Однажды Ишмухамедов спросил девушку:
— Не кажется ли вам, что мы несколько затянули с делом Костылева?
— Нет, — ответила она, — не кажется. По-моему, он не рассказал и десятой доли того, что знает.
И поведала шефу свои сомнения.
— Ну что ж, — согласился Захар, внимательно выслушав ее. — Видимо, вы правы: с ним стоит еще поработать. Но вот вам мой совет…
На этот раз, очутившись в комнате следователя, Колька вдруг почувствовал какую-то ноющую боль под «ложечкой». Валя Еремченко, нарядная, веселая и оттого еще более привлекательная, заканчивала разговор по телефону.
— Да-да, через полчаса я освобожусь, — щебетала она совсем по-девчоночьи, — и мы продолжим нашу беседу с глазу на глаз… Пока!
Не переставая улыбаться, Еремченко прошлась по комнате, постояла у залитого солнцем окна, затем обернулась и, словно только сейчас заметив Кольку, посерьезнела.
— Садитесь, Костылев, — сказала она. — Думается мне, мы с вами встретились в последний раз. Так как протокол дознания вами уже подписан, в краже свитера вы признались, нам, собственно, разговаривать уже не о чем. Мне только хотелось уточнить одну маленькую деталь. А именно: из каких соображений вы, Костылев, оказавшись в камере предварительного заключения, поспешили обменять новые шерстяные брюки на ту рвань, в которой сейчас щеголяете?
Сердце у Кольки дрогнуло, но он, поборов страх, изобразил на своем лице подобие улыбки.
— Охота вам, гражданка следователь, говорить о пустяках, — сказал он и пожал плечами. — Давайте лучше поговорим о хорошеньких, продавщицах…
Но для Кольки наступил день неприятных неожиданностей. Вместо того, чтобы, как это бывало в подобных случаях, замкнуться и перейти на сугубо официальный тон, Еремченко рассмеялась. Она смеялась долго, так долго, что Колька почувствовал даже какое-то опасное для него неудобство и нетерпеливо заерзал на стуле.

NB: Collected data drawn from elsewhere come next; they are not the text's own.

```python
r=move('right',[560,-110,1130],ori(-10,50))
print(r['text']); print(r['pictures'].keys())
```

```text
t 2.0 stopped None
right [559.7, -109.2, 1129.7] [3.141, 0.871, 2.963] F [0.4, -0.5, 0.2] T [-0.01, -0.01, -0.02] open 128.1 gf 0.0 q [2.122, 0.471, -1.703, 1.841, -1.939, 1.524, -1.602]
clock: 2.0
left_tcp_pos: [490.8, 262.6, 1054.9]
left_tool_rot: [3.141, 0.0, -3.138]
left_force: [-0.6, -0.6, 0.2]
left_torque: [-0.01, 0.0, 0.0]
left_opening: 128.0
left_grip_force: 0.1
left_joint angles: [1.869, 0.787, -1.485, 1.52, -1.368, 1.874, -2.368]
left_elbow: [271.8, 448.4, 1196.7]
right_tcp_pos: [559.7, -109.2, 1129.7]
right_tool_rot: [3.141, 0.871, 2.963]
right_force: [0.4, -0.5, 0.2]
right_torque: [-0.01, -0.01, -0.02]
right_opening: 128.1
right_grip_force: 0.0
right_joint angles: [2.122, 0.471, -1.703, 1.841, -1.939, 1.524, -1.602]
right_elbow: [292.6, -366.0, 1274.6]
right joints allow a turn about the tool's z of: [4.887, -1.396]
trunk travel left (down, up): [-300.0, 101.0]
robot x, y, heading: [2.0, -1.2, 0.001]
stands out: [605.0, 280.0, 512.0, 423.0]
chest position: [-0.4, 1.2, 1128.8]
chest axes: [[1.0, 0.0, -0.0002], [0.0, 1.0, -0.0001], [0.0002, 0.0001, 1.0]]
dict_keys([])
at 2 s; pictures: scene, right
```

— Ох, никто не умеет рассмешить так, как вы, Костылев, — сказала наконец Валя, делая вид, что вытирает слезы. — Вы пользовались бы у девушек успехом, если бы… — она сделала паузу и словно отрубила, — если бы не были жалким мальчишкой! Но, пусть будет по-вашему, поговорим о продавщицах…

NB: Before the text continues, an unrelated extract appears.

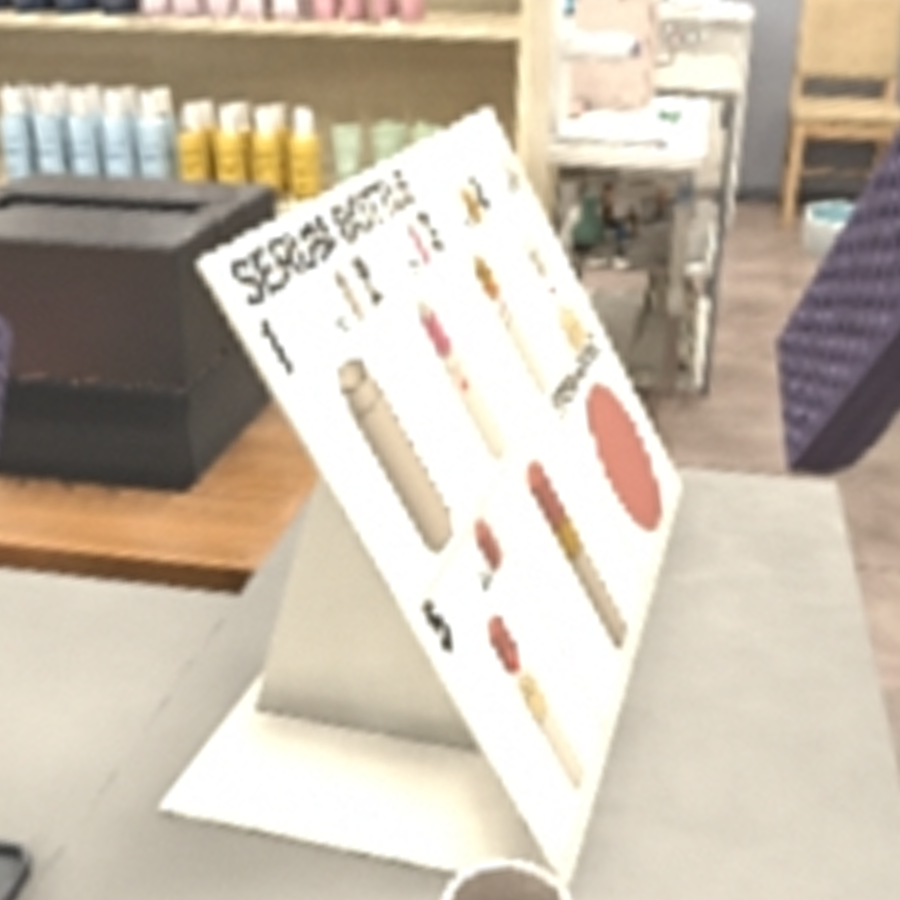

И начала рассказывать о девушках, работающих в ЦУМе и «Колосе». Она до мельчайших деталей описывала их внешность (и при этом с улыбкой смотрела Кольке в глаза); вспоминала, кто из них и где учится, чем страстно увлекается, о чем мечтает, к чему стремится и сколько иждивенцев «тянет» на своих слабых, «не мужских плечах»; говорила о том, как больно бьют по их и без того не роскошному бюджету разные там не зависящие от продавца недостачи и как бывает обидно, когда какой-нибудь грязный воришка лишает их честно заработанной копейки…
С каждым словом ее Колька все сильнее и сильнее убеждался, что эта, как он раньше думал, «зеленая девчонка» давно уже «расколола» его. Она просто все это время выжидала. Неужели, чтобы дать ему возможность добровольно признаться во всем и тем самым облегчить свою участь? Ну, а ей-то это зачем? Ведь уличила бы — и авторитет заработала! Всякие там отличные оценки за практику, слава среди сокурсников…
Колька, подавленный и растерянный, поднял голову и снова встретился с ее взглядом. В этом взгляде не было торжества. В нем было сочувствие и еще, пожалуй, презрение. «Знает! Все знает! — мелькнула мысль. — И презирает… Мальчишкой назвала… Воришкой!»
— Прощайте, Костылев, — донеслось до него. — У вас будет достаточно времени для размышлений. Постарайтесь употребить его с пользой для себя. Если, конечно, найдете в себе мужество…
Сердце метнулось раз, другой, будто тесно ему стало за решеткой ребер. Колька медленно поднялся и побрел. Он почувствовал вдруг, что раздавлен. Его не избили, не изругали, а уничтожили. Уничтожили презрением к его трусости, признанием его человеческой неполноценности.